KUMALANEWS.ID, KUTAI KARTANEGARA – Dalam setiap rangkaian Erau Adat Kutai Kartanegara Ing Martadipura, selalu hadir satu tarian sakral yang menjadi bagian penting dari ritual Bepelas, yakni Tari Dewa Memanah.
Tarian ini merupakan warisan sakral Kesultanan Kutai Kartanegara Ing Martadipura. Gerakannya menggambarkan sosok Dewa yang melepaskan panah ke empat penjuru mata angin sebagai simbol untuk mengusir gangguan dari dimensi lain, memohon keselamatan, serta restu agar jalannya ritual berlangsung lancar.

Tari Dewa Memanah yang dibawakan penari perempuan, Dewa Belian, pada malam ritual sakral Bepelas Sultan. (Foto. Dok: Awal)
Tari Dewa Memanah dibawakan oleh penari perempuan yang disebut Dewa Belian. Dalam prosesi, penari menggunakan busur dan anak panah berujung tujuh cabang api yang melambangkan kekuatan dan perlindungan. Panah dilepaskan ke arah hulu sungai, muara sungai, matahari terbit, dan matahari terbenam. Setiap gerakan mengandung makna kepahlawanan, ketekunan, serta perlindungan bagi masyarakat.
Suasana sakral semakin terasa ketika tarian diiringi alunan gamelan. Dalam beberapa prosesi, iringan dapat berupa lantunan mantra dan ritme tubuh, menambah kekhusyukan jalannya ritual.

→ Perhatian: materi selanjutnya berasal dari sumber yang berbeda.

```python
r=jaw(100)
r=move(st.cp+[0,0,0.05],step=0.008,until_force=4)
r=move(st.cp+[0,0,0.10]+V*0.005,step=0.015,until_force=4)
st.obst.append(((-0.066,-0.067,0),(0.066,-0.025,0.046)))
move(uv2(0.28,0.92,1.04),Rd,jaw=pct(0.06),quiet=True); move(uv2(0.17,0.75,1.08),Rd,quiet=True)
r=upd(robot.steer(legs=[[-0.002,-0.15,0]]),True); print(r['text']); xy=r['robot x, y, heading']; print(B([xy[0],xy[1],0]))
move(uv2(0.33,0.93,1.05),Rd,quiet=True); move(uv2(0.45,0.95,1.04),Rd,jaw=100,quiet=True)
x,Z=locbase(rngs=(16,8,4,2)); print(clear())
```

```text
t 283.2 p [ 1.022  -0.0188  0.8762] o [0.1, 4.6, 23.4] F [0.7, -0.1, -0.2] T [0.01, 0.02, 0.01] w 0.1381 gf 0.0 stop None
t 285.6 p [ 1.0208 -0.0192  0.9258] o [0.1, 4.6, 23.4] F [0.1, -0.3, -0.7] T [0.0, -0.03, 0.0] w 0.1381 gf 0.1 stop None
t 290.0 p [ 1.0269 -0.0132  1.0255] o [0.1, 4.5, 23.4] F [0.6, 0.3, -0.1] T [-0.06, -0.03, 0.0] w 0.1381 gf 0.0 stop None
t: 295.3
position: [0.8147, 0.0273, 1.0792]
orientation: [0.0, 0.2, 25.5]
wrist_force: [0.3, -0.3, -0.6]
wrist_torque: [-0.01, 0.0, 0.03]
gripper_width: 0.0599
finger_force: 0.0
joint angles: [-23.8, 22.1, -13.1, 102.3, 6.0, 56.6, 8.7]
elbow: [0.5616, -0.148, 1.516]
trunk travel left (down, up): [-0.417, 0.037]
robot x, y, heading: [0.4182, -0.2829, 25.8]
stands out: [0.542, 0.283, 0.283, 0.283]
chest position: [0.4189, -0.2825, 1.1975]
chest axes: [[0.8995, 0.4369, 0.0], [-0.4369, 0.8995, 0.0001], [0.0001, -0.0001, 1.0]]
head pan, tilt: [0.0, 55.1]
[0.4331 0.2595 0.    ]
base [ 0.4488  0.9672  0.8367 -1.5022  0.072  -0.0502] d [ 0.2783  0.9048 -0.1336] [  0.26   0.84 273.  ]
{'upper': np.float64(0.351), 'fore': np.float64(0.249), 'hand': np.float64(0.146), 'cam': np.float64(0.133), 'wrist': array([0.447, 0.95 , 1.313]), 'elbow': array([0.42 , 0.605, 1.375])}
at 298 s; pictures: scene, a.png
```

Lebih dari sekadar ritual pengusir marabahaya, Tari Dewa Memanah juga dimaknai sebagai upaya menjaga keseimbangan antara manusia dan alam, serta harmoni antara alam dengan Sang Pencipta.
Melalui festival Erau yang rutin digelar, Tari Dewa Memanah terus dilestarikan dan diwariskan kepada generasi muda. Hal ini menjadi bagian penting dari upaya menjaga warisan budaya tanah Kutai agar tetap hidup di tengah masyarakat.